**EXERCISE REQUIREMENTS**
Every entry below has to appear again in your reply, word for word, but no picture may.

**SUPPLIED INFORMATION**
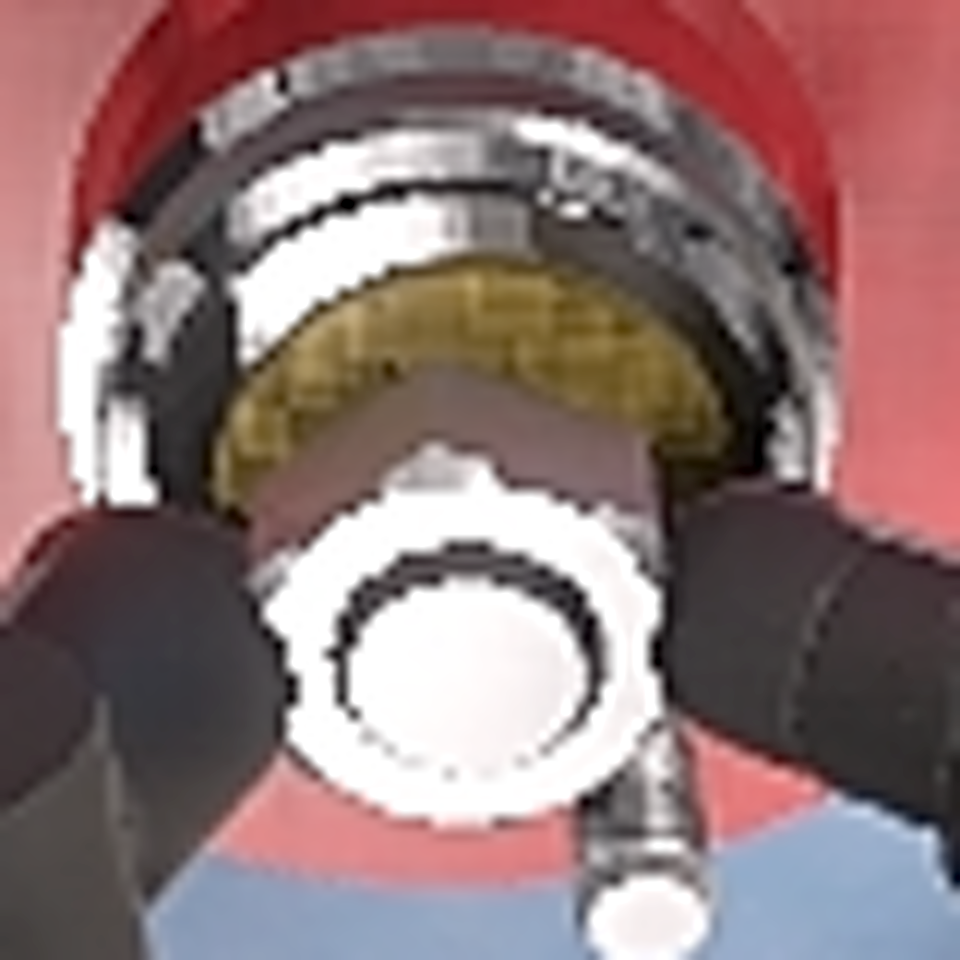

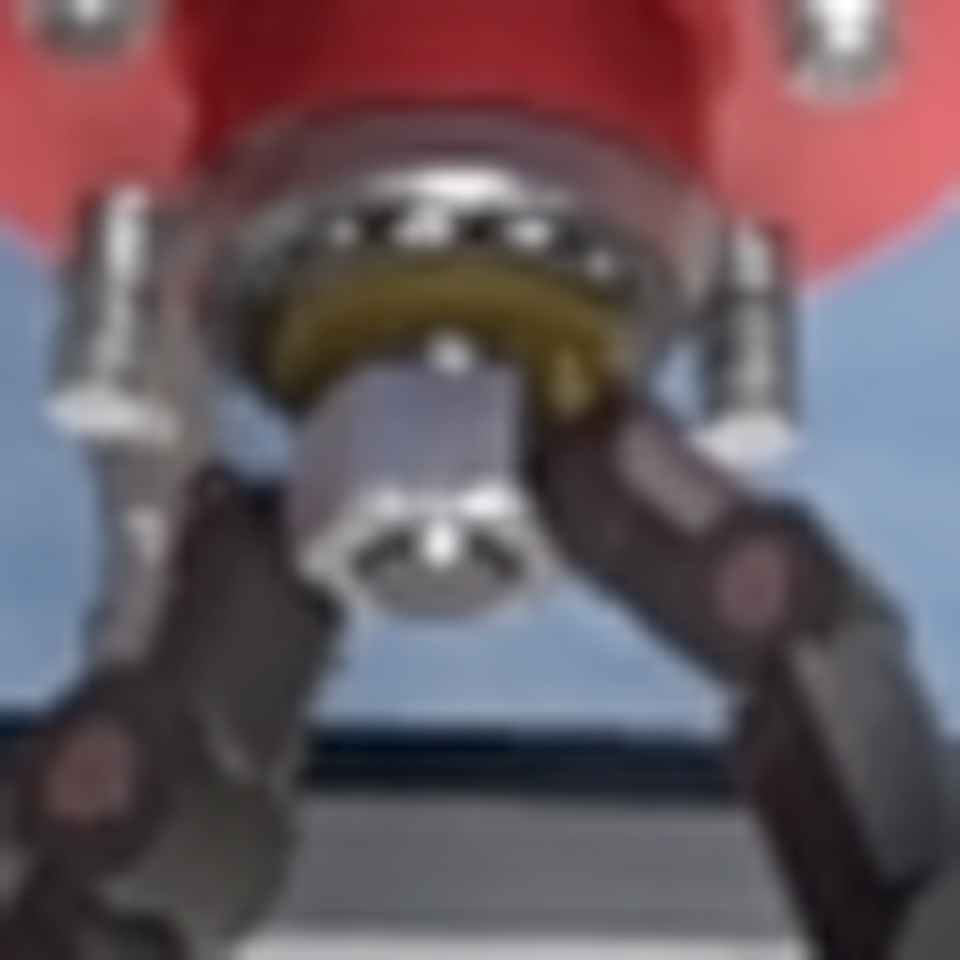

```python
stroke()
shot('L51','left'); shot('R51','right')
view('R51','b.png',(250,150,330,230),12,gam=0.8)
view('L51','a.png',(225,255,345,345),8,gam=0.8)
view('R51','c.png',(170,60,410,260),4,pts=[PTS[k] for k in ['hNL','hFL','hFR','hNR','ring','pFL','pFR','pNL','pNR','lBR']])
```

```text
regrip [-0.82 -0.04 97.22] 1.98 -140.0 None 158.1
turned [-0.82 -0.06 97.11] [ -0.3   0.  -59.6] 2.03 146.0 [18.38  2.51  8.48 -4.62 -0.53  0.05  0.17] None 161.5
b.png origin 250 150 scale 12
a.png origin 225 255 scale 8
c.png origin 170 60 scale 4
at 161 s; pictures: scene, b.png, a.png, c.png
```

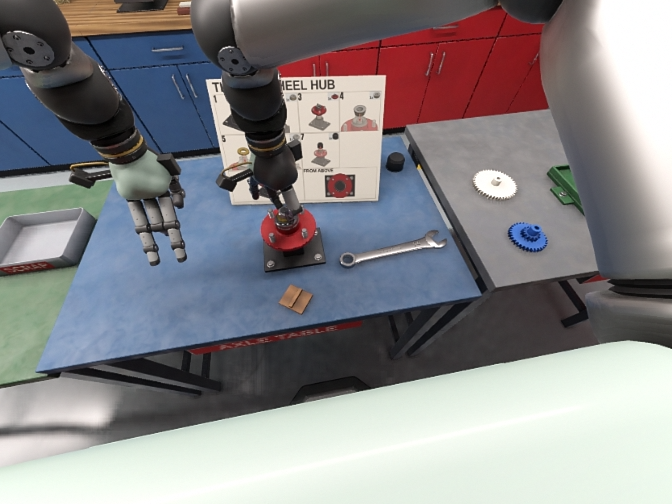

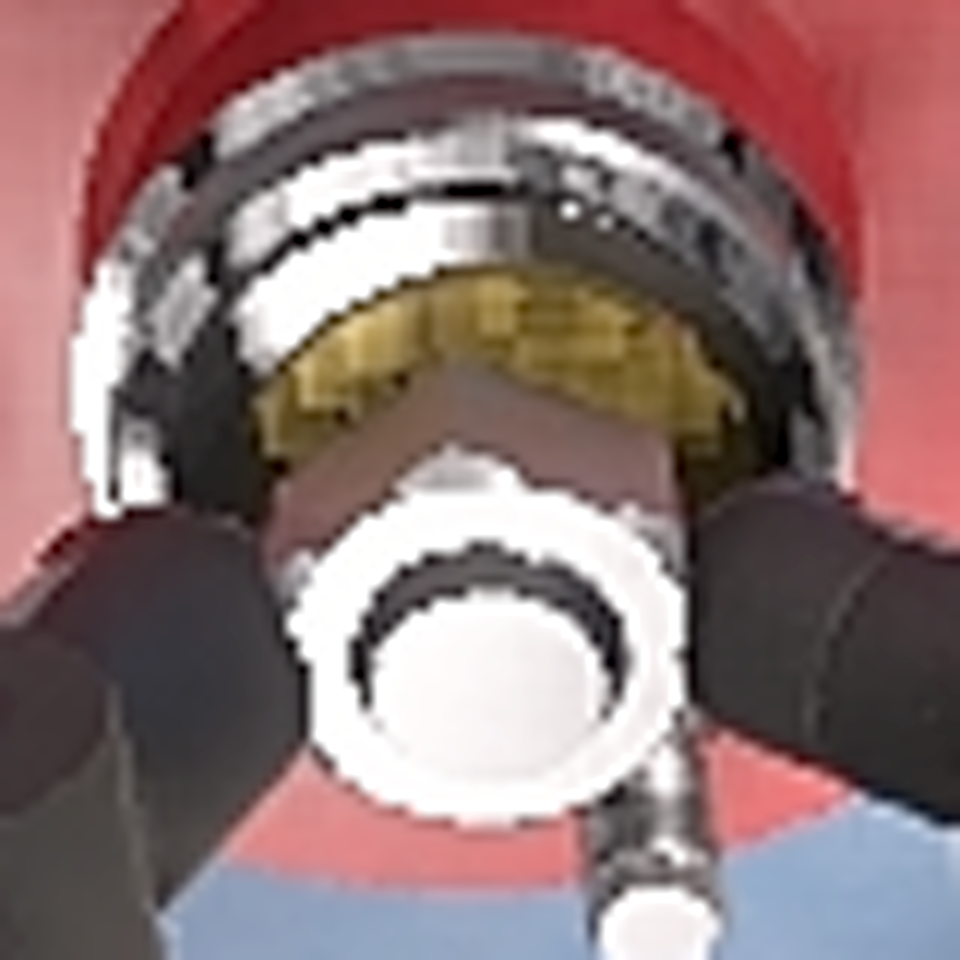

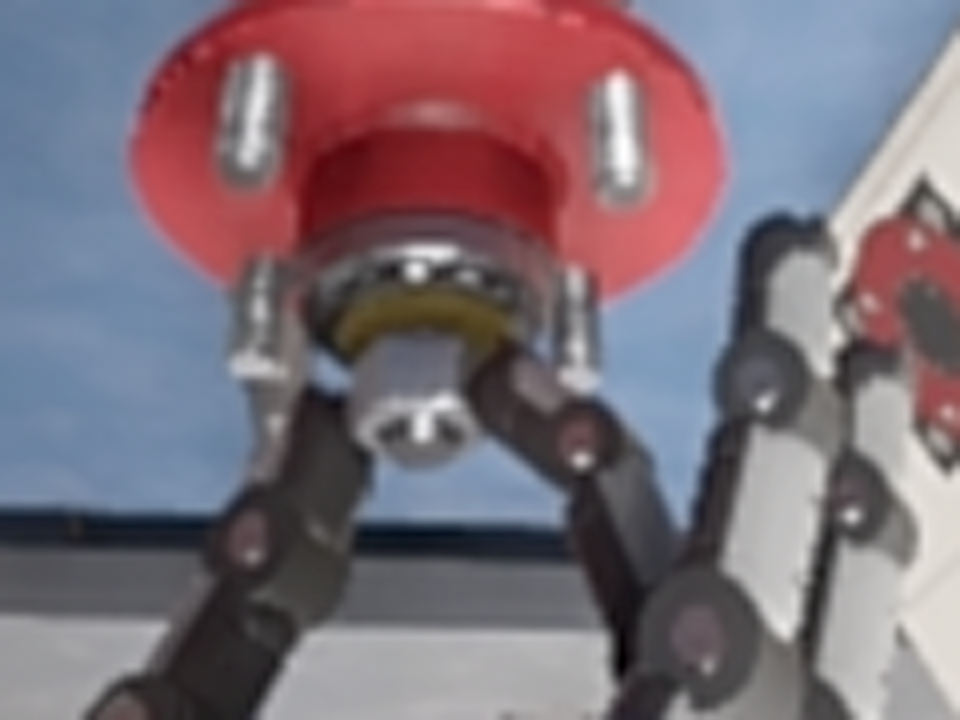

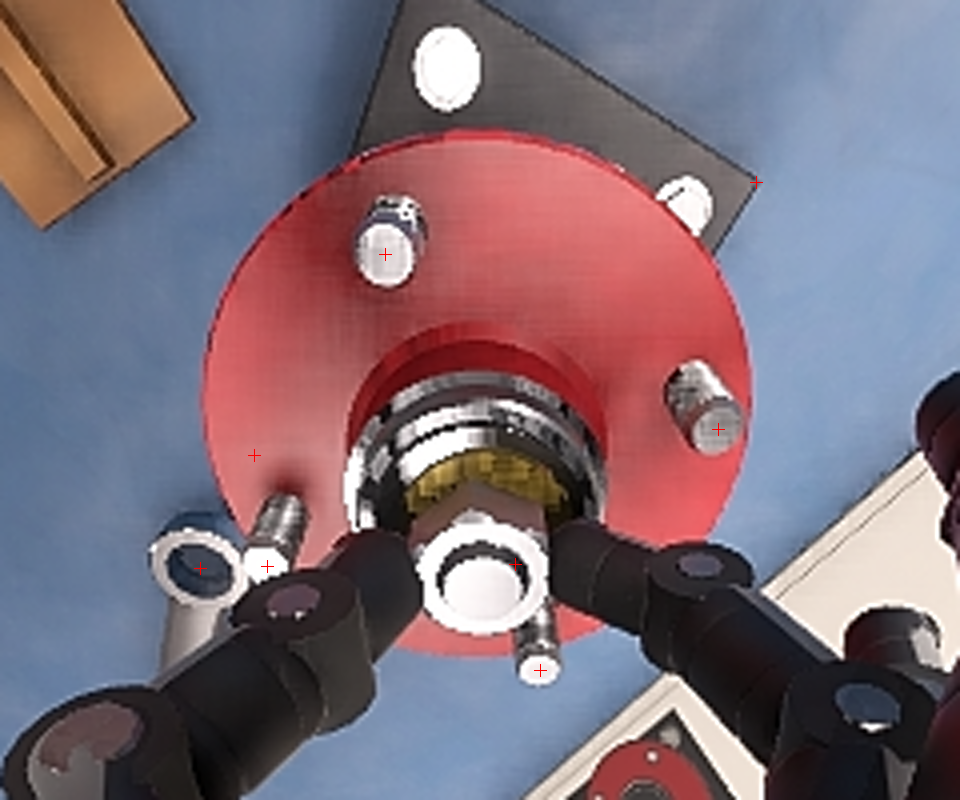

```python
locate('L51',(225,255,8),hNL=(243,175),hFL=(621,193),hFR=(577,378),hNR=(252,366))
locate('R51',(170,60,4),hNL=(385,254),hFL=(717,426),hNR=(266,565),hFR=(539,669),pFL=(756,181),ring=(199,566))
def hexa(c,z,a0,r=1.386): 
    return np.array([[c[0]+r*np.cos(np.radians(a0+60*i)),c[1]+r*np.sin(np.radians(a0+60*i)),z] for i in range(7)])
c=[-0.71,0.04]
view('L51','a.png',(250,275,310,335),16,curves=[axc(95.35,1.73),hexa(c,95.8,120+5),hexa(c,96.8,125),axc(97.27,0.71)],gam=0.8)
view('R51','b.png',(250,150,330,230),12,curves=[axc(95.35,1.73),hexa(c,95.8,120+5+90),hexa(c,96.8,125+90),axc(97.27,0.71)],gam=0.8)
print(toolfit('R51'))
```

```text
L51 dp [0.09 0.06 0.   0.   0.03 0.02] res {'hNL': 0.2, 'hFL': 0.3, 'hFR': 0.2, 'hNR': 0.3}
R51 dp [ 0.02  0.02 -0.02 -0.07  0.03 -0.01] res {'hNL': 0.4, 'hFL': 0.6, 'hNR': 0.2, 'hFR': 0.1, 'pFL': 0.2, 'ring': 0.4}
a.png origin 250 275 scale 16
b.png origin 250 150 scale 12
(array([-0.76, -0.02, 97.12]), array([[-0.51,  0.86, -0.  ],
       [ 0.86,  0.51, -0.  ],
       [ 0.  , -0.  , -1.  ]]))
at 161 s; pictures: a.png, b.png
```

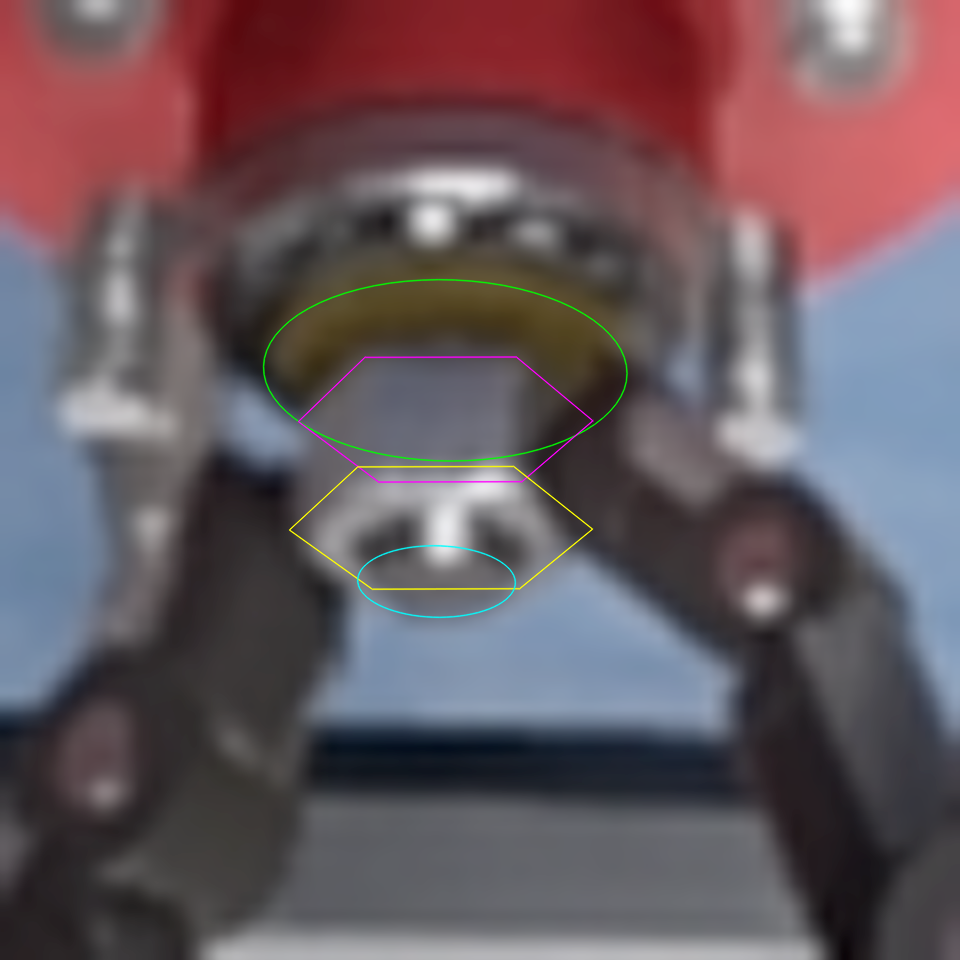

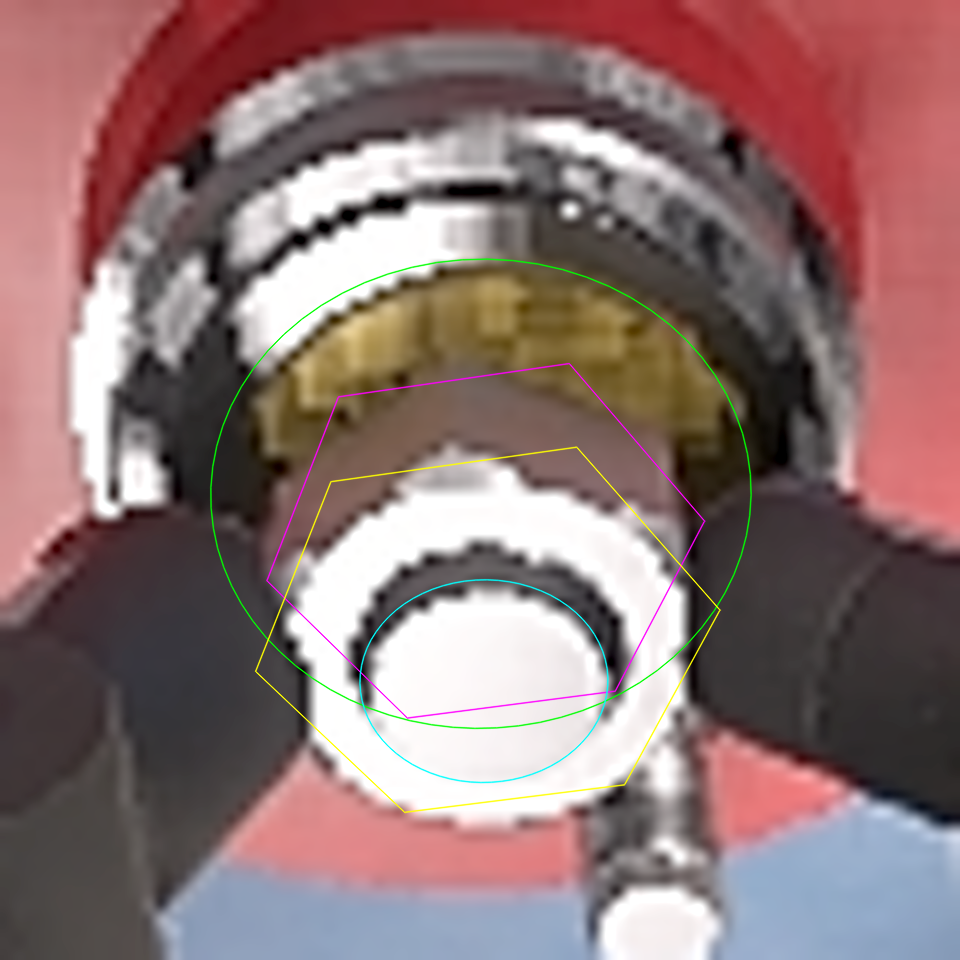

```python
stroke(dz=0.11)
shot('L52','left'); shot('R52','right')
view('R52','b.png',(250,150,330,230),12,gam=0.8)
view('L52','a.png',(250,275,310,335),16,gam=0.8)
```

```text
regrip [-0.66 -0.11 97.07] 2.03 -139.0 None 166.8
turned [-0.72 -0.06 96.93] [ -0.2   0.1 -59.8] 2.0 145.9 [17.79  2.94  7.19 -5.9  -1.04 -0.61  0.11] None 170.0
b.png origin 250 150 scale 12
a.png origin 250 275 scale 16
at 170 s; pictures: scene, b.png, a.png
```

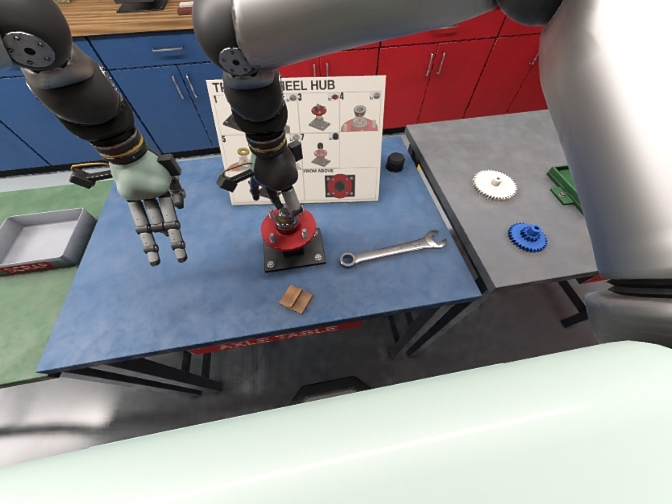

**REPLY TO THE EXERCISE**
```python
stroke()
shot('L51','left'); shot('R51','right')
view('R51','b.png',(250,150,330,230),12,gam=0.8)
view('L51','a.png',(225,255,345,345),8,gam=0.8)
view('R51','c.png',(170,60,410,260),4,pts=[PTS[k] for k in ['hNL','hFL','hFR','hNR','ring','pFL','pFR','pNL','pNR','lBR']])
```

```text
regrip [-0.82 -0.04 97.22] 1.98 -140.0 None 158.1
turned [-0.82 -0.06 97.11] [ -0.3   0.  -59.6] 2.03 146.0 [18.38  2.51  8.48 -4.62 -0.53  0.05  0.17] None 161.5
b.png origin 250 150 scale 12
a.png origin 225 255 scale 8
c.png origin 170 60 scale 4
at 161 s; pictures: scene, b.png, a.png, c.png
```





```python
locate('L51',(225,255,8),hNL=(243,175),hFL=(621,193),hFR=(577,378),hNR=(252,366))
locate('R51',(170,60,4),hNL=(385,254),hFL=(717,426),hNR=(266,565),hFR=(539,669),pFL=(756,181),ring=(199,566))
def hexa(c,z,a0,r=1.386): 
    return np.array([[c[0]+r*np.cos(np.radians(a0+60*i)),c[1]+r*np.sin(np.radians(a0+60*i)),z] for i in range(7)])
c=[-0.71,0.04]
view('L51','a.png',(250,275,310,335),16,curves=[axc(95.35,1.73),hexa(c,95.8,120+5),hexa(c,96.8,125),axc(97.27,0.71)],gam=0.8)
view('R51','b.png',(250,150,330,230),12,curves=[axc(95.35,1.73),hexa(c,95.8,120+5+90),hexa(c,96.8,125+90),axc(97.27,0.71)],gam=0.8)
print(toolfit('R51'))
```

```text
L51 dp [0.09 0.06 0.   0.   0.03 0.02] res {'hNL': 0.2, 'hFL': 0.3, 'hFR': 0.2, 'hNR': 0.3}
R51 dp [ 0.02  0.02 -0.02 -0.07  0.03 -0.01] res {'hNL': 0.4, 'hFL': 0.6, 'hNR': 0.2, 'hFR': 0.1, 'pFL': 0.2, 'ring': 0.4}
a.png origin 250 275 scale 16
b.png origin 250 150 scale 12
(array([-0.76, -0.02, 97.12]), array([[-0.51,  0.86, -0.  ],
       [ 0.86,  0.51, -0.  ],
       [ 0.  , -0.  , -1.  ]]))
at 161 s; pictures: a.png, b.png
```



```python
stroke(dz=0.11)
shot('L52','left'); shot('R52','right')
view('R52','b.png',(250,150,330,230),12,gam=0.8)
view('L52','a.png',(250,275,310,335),16,gam=0.8)
```

```text
regrip [-0.66 -0.11 97.07] 2.03 -139.0 None 166.8
turned [-0.72 -0.06 96.93] [ -0.2   0.1 -59.8] 2.0 145.9 [17.79  2.94  7.19 -5.9  -1.04 -0.61  0.11] None 170.0
b.png origin 250 150 scale 12
a.png origin 250 275 scale 16
at 170 s; pictures: scene, b.png, a.png
```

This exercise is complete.